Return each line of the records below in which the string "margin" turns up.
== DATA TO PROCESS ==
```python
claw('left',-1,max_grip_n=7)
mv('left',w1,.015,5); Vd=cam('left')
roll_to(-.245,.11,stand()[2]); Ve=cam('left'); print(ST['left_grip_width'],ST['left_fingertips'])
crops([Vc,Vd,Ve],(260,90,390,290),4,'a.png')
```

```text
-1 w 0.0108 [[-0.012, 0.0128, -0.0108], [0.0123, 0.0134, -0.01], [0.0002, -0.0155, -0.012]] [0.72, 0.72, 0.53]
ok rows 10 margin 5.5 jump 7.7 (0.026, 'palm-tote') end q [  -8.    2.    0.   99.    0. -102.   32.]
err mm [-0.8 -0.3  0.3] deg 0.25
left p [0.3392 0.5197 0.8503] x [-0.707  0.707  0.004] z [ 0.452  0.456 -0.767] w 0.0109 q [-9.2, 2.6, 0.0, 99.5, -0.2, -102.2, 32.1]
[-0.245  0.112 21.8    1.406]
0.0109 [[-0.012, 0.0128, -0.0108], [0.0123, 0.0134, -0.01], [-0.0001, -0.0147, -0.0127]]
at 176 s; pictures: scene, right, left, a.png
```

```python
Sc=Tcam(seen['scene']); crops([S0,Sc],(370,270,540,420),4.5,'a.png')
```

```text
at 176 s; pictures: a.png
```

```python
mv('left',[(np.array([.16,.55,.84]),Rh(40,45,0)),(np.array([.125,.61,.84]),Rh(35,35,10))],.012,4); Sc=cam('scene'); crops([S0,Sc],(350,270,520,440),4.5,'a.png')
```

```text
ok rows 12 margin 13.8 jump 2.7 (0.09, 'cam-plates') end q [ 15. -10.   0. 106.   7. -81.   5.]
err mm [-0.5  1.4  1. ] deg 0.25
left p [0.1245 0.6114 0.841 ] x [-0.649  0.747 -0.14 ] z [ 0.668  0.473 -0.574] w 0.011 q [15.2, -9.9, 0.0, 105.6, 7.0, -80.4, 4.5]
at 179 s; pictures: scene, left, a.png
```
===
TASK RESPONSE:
ok rows 10 margin 5.5 jump 7.7 (0.026, 'palm-tote') end q [  -8.    2.    0.   99.    0. -102.   32.]
ok rows 12 margin 13.8 jump 2.7 (0.09, 'cam-plates') end q [ 15. -10.   0. 106.   7. -81.   5.]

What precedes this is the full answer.